In this case, the row index is varying the fastest – it is in the inside loop. This arrangement accesses elements of A stored in contiguous memory locations. This inside loop with the index i varying the fastest is going through the rows in each column. Fortran is one example of a language that uses column major ordering, others are Matlab and GNU Octave.

The key point here is that the arrangement of data in computer memory can vary with the computer language that you are using.  As a programmer, you need to be aware of these structures to write efficient code.

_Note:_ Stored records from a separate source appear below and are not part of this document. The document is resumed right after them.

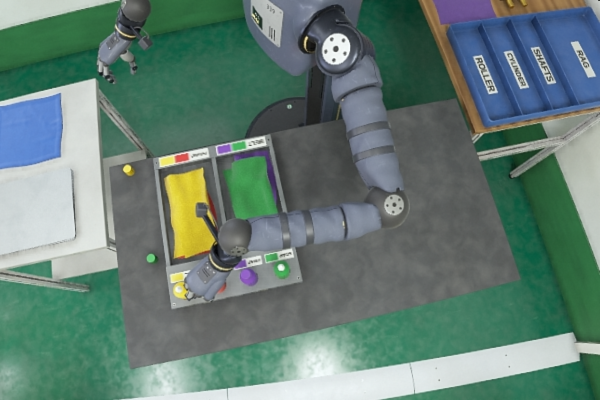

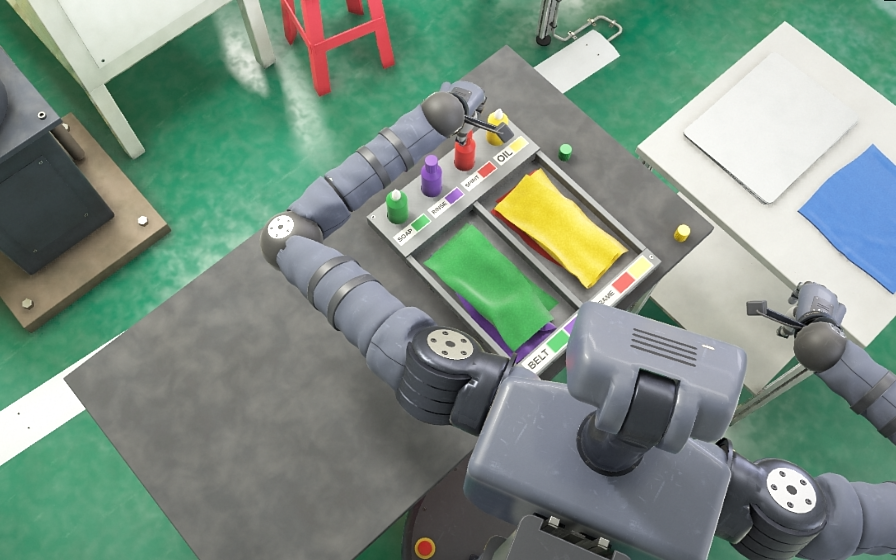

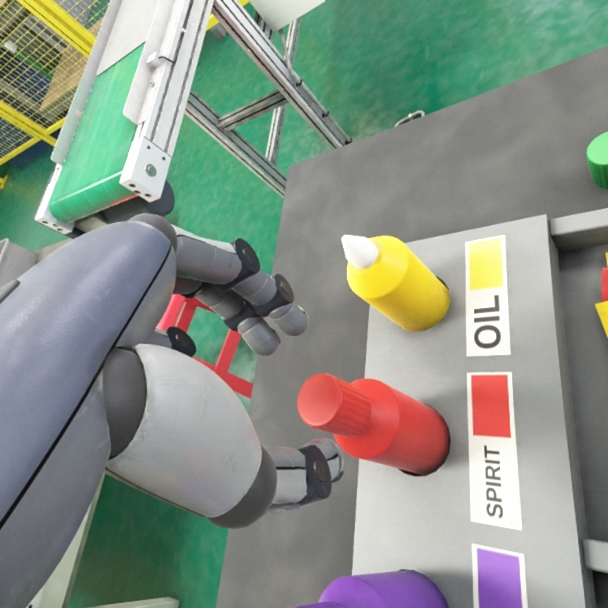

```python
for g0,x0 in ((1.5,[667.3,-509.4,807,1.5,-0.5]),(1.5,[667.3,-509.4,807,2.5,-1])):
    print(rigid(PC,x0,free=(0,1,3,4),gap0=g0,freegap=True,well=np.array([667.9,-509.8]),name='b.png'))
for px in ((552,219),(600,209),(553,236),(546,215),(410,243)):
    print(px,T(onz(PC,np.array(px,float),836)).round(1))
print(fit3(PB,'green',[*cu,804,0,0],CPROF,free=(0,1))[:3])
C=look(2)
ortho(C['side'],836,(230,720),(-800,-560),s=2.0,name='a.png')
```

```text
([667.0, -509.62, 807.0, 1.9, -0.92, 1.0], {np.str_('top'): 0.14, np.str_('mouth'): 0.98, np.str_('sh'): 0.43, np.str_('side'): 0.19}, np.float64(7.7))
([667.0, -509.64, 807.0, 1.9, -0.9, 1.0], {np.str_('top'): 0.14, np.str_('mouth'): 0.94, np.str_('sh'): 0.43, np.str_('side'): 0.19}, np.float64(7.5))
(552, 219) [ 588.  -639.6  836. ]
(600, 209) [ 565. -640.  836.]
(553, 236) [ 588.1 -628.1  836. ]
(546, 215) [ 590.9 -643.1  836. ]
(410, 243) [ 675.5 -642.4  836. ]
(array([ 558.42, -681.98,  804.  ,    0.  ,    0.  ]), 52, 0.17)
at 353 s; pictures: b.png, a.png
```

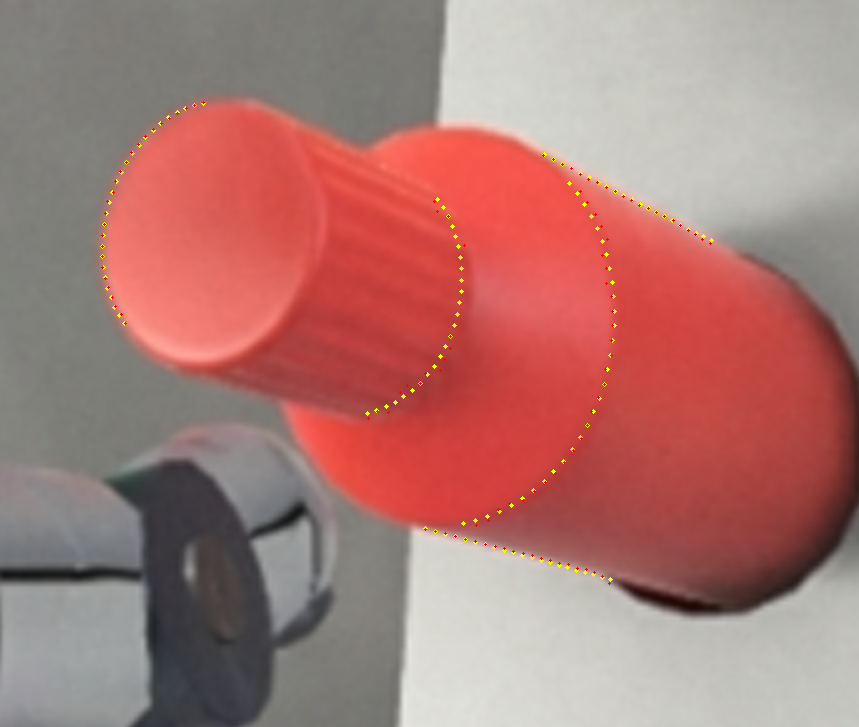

To extend these ideas to higher dimensional matrices:

• column-major ordering: left-most index varies fastest and work your way to the right. The left-most index will be used in the inner loop. For example, using Fortran syntax, we would write a 3-dimensional matrix in column-major order as
DO k = 1, nz
DO j = 1, ny
DO i = 1, nx
WRITE (*,*) A(i, j, k)
END DO
END DO
END DO
• row-major ordering: right-most index varies fastest and work your way to the left. The right-most index will be used in the inner loop. Again, using Fortran syntax, we would write a 3-dimensional matrix in row-major order as
DO i = 1, nx
DO j = 1, ny
DO k = 1, nz
WRITE (*,*) A(i, j, k)
END DO
END DO
END DO

This language (i.e. row/column major) is also used away from computer languages and placement of matrices in memory. Visualization software may expect data sets in one ordering or the other. For example, in the VTK data file format, the data points are always listed in column major order. This means that the array was written by loops ordered with x varying the fastest. In an older package called OpenDX, you could specify the ordering of the data with the appropriate keyword in an input file. When using visualization software, the expected ordering of data in data files should be checked to ensure that the data appear correctly in the coordinate system.

The ordering of data in computer memory has led to language that leads to some confusion because the terms are also used in the context of ordering data in data files. When reading or writing a column-ordered data file, the data needs to be read in loops with the right-most index varying the fastest, regardless of the programming language you are using. When reading data into a visualization package, check the ordering that the package expects, to ensure that the data are placed correctly in the coordinate system.